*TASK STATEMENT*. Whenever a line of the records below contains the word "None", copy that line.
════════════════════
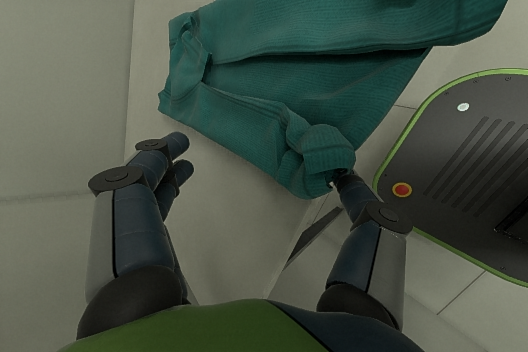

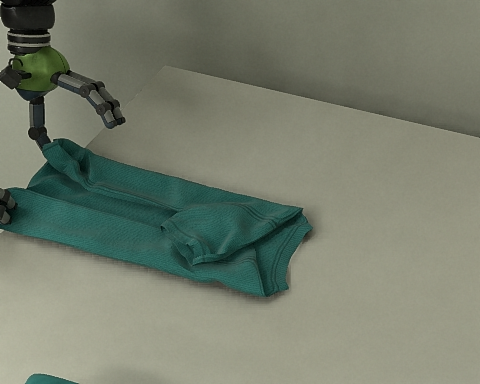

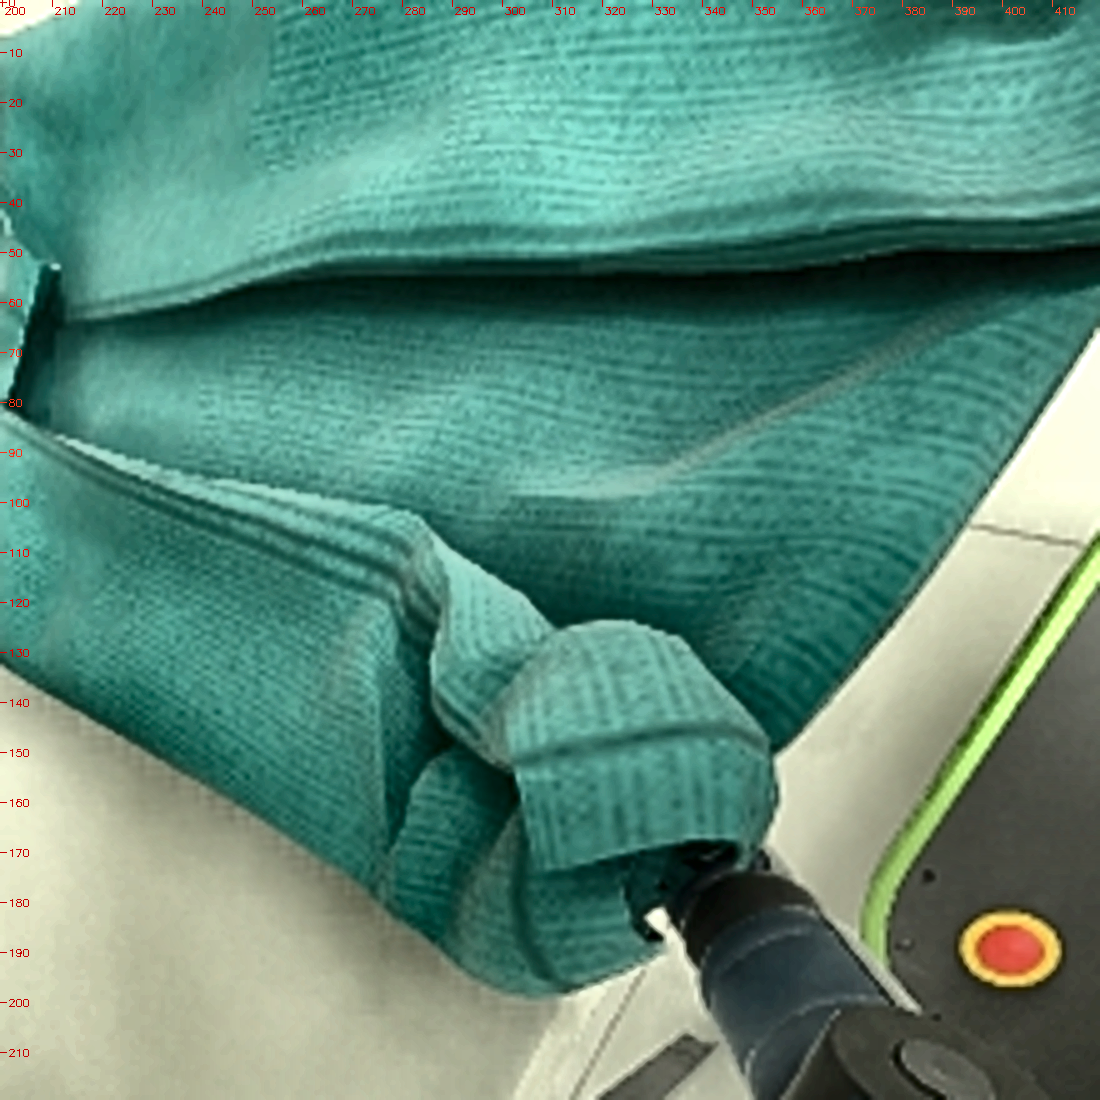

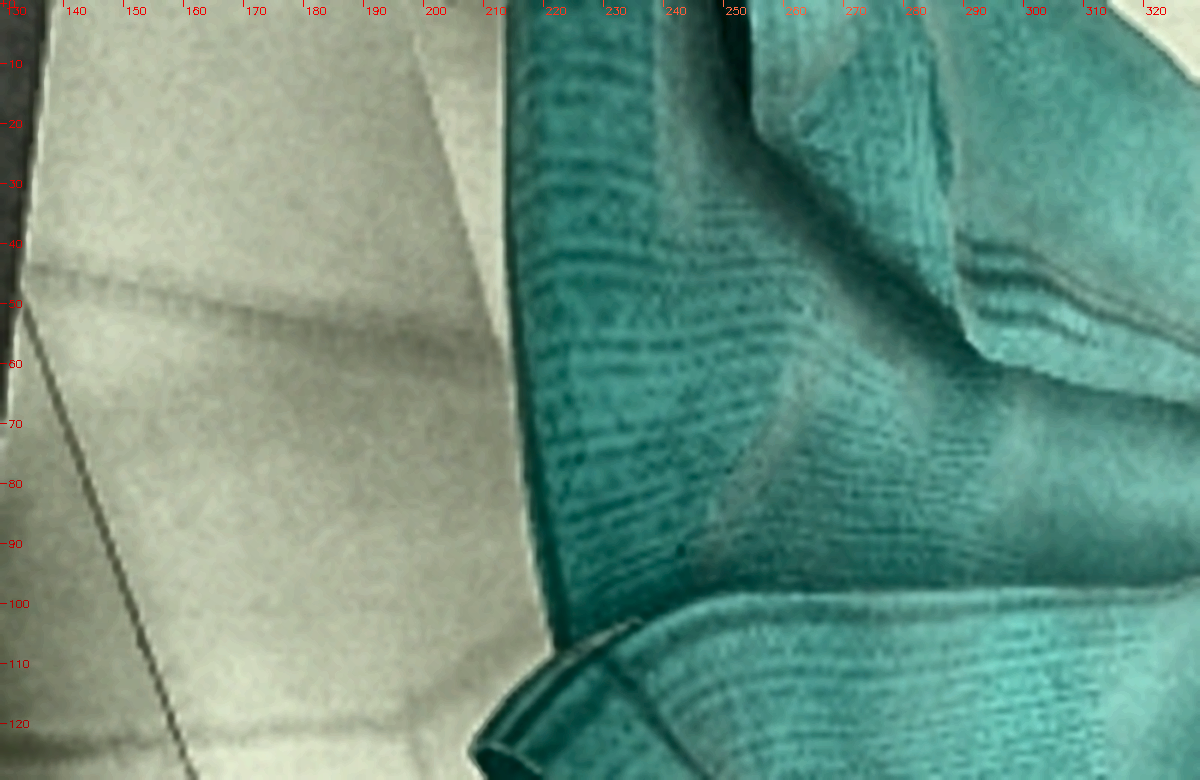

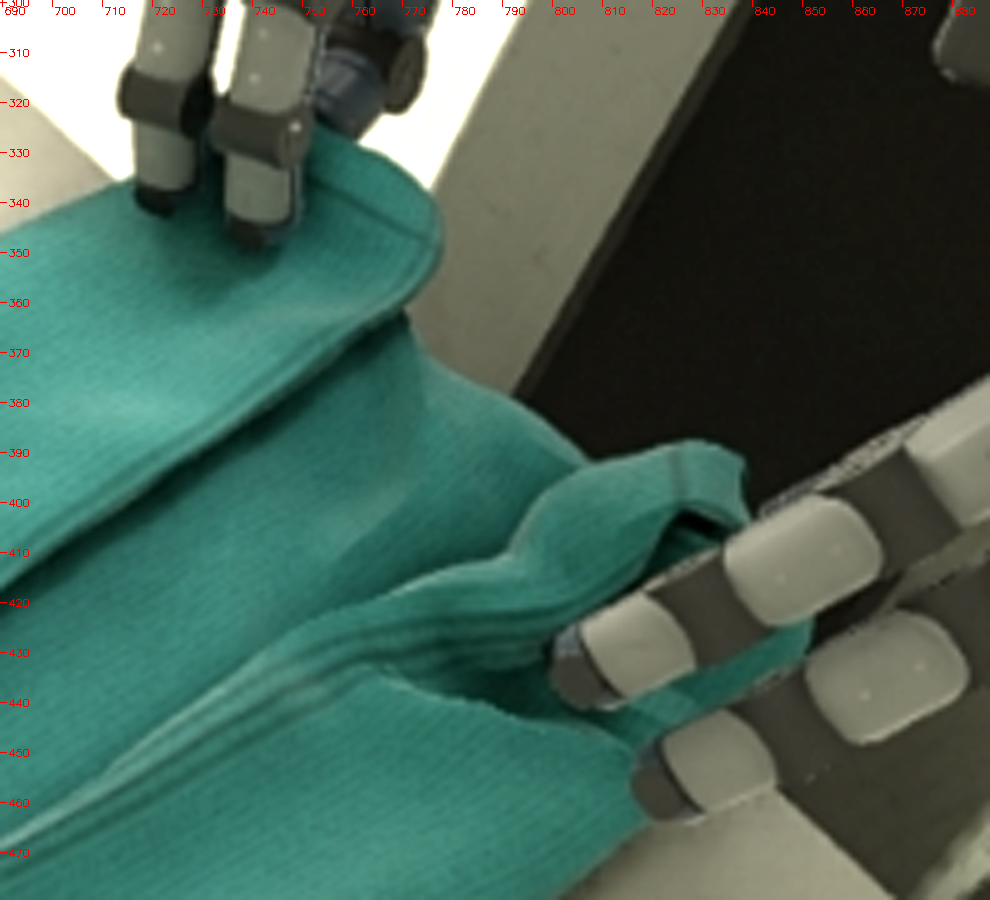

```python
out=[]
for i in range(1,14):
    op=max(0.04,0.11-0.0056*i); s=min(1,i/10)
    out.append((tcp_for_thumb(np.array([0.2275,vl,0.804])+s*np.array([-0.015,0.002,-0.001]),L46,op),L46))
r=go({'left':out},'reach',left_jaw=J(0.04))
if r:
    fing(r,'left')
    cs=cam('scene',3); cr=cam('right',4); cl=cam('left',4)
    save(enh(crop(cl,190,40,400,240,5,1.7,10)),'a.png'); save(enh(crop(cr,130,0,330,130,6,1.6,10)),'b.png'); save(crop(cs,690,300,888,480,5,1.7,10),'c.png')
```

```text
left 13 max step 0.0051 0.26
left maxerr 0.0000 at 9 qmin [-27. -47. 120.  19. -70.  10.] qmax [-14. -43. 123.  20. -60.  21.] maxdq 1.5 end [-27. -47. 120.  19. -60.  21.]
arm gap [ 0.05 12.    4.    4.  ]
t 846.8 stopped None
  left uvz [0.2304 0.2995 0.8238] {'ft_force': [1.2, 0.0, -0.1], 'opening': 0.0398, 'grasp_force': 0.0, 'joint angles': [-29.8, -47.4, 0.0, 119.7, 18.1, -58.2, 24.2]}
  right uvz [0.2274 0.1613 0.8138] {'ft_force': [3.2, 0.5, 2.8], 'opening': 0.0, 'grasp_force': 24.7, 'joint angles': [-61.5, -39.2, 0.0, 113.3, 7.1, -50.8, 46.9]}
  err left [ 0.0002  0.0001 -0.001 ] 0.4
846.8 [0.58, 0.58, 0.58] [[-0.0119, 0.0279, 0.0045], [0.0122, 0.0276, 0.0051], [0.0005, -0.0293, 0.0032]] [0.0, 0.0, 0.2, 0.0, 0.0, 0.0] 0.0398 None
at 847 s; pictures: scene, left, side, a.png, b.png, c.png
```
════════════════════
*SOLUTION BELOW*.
t 846.8 stopped None
846.8 [0.58, 0.58, 0.58] [[-0.0119, 0.0279, 0.0045], [0.0122, 0.0276, 0.0051], [0.0005, -0.0293, 0.0032]] [0.0, 0.0, 0.2, 0.0, 0.0, 0.0] 0.0398 None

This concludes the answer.